Jezebel Tyler n’a que 16 ans. Orpheline, elle quitte l’Angleterre pour rejoindre son tuteur, Michael Deckard. Ce dernier est un archéologue célèbre de santé fragile qui a encore un gros projet dans sa vie : découvrir une cité disparue. Pour financer ses recherches, il décide d’arranger un mariage entre Jezebel et le baron von Rosenheim à Calcutta.

Jezebel, qui a reçu une éducation plutôt ouverte, est évidemment terrorisée de devoir épouser un inconnu. Ses soucis ne sont que partiellement dissipés par les mots rassurants de la duchesse Olga Marushka Obolenski qui a la tâche de l’accompagner. Olga, après avoir fui la Russie lors de la révolution, a adopté une attitude pragmatique (par ex. ne jamais refuser des bijoux offerts). Ses conseils s’avéreront de grande utilité.

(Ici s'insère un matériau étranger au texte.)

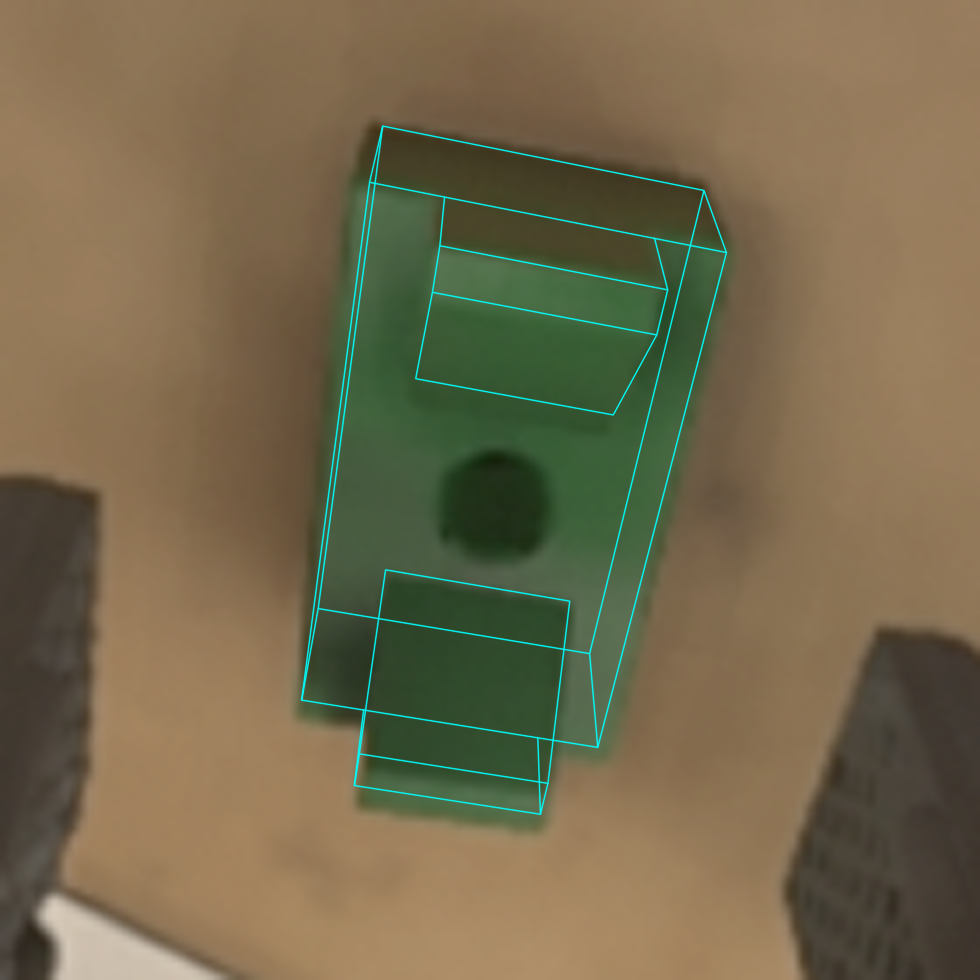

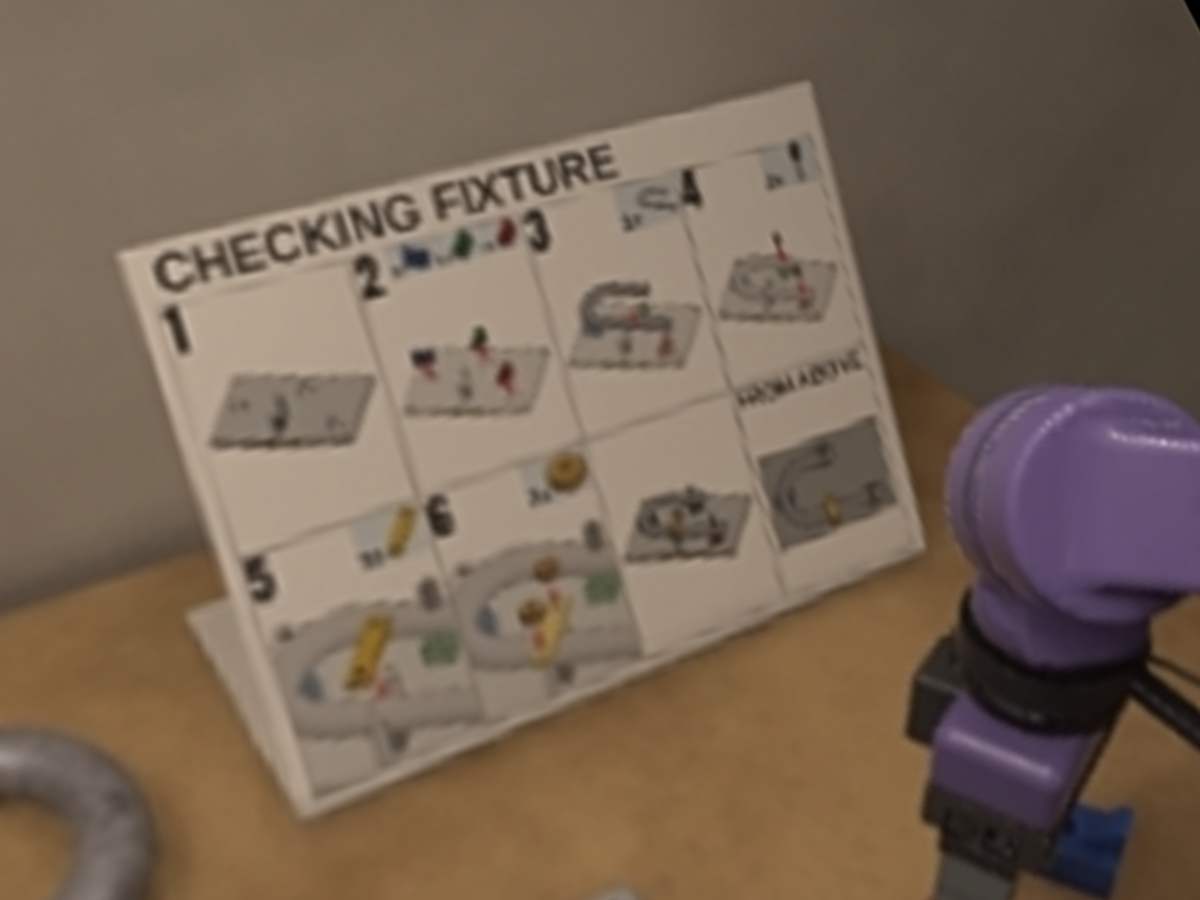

Jezebel est une fille d’une rare beauté et, avec ses yeux bleus et les cheveux blonds, elle aura bientôt la moitié de Calcutta à ses pieds. Deux hommes vont se détacher du lot, mais  le baron von Rosenheim, un homme puissant et violent, n’est pas prêt à laisser sa proie aux autres…

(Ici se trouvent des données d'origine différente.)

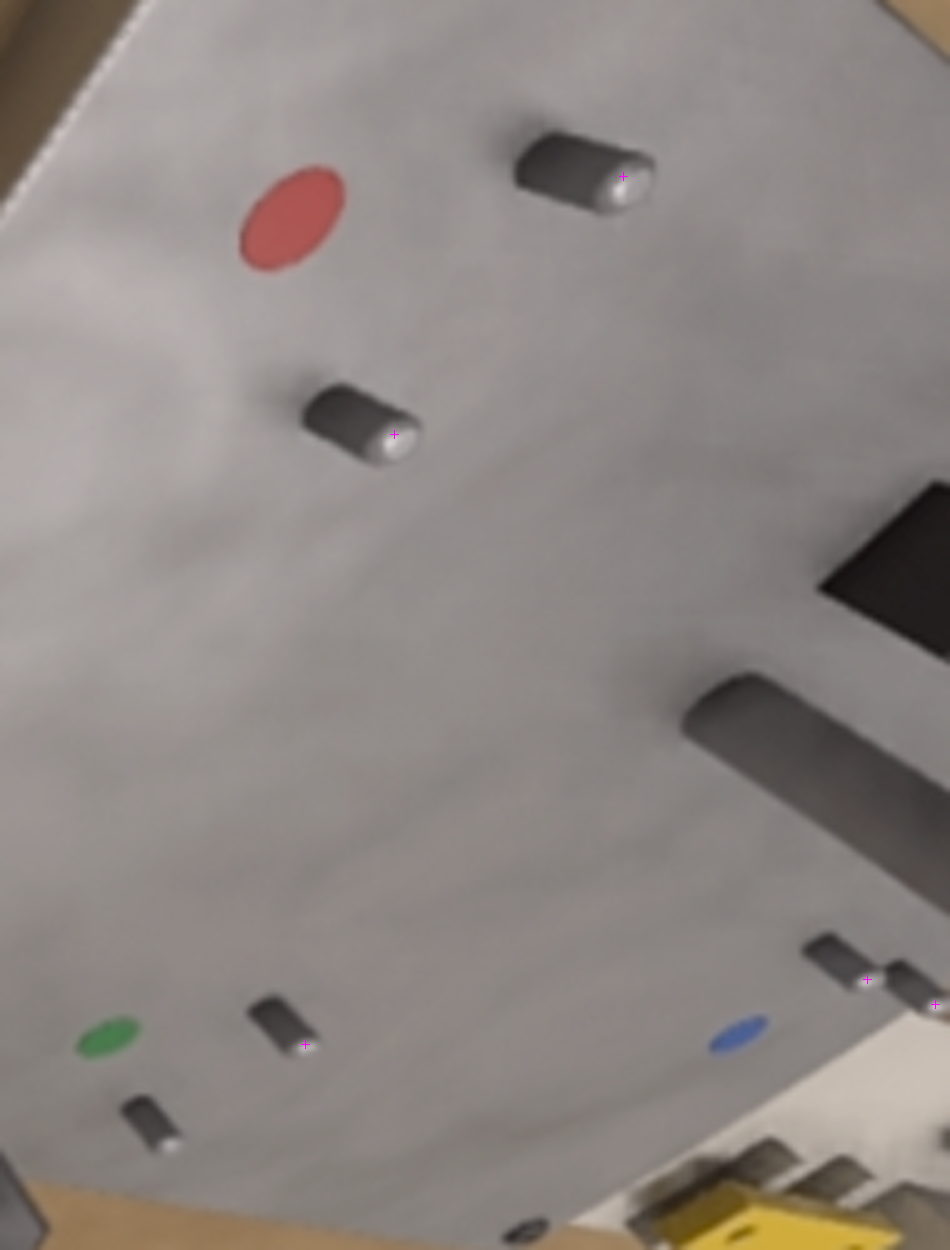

L’histoire nous entraîne donc dans l’Inde des années 20, dans les palaces, les champs d’opium ou encore dans la nature sauvage. L’auteure a créé un bel équilibre entre une histoire d’amour, d’aventure et de suspense dans un monde pour le moins exotique. Ce mélange fait qu’on tourne les pages sans aucune difficulté, même s’il y en a plus de 650. J’avoue m’avoir bien amusé lors de la lecture qui m’a donné une image de l’Inde de l’époque.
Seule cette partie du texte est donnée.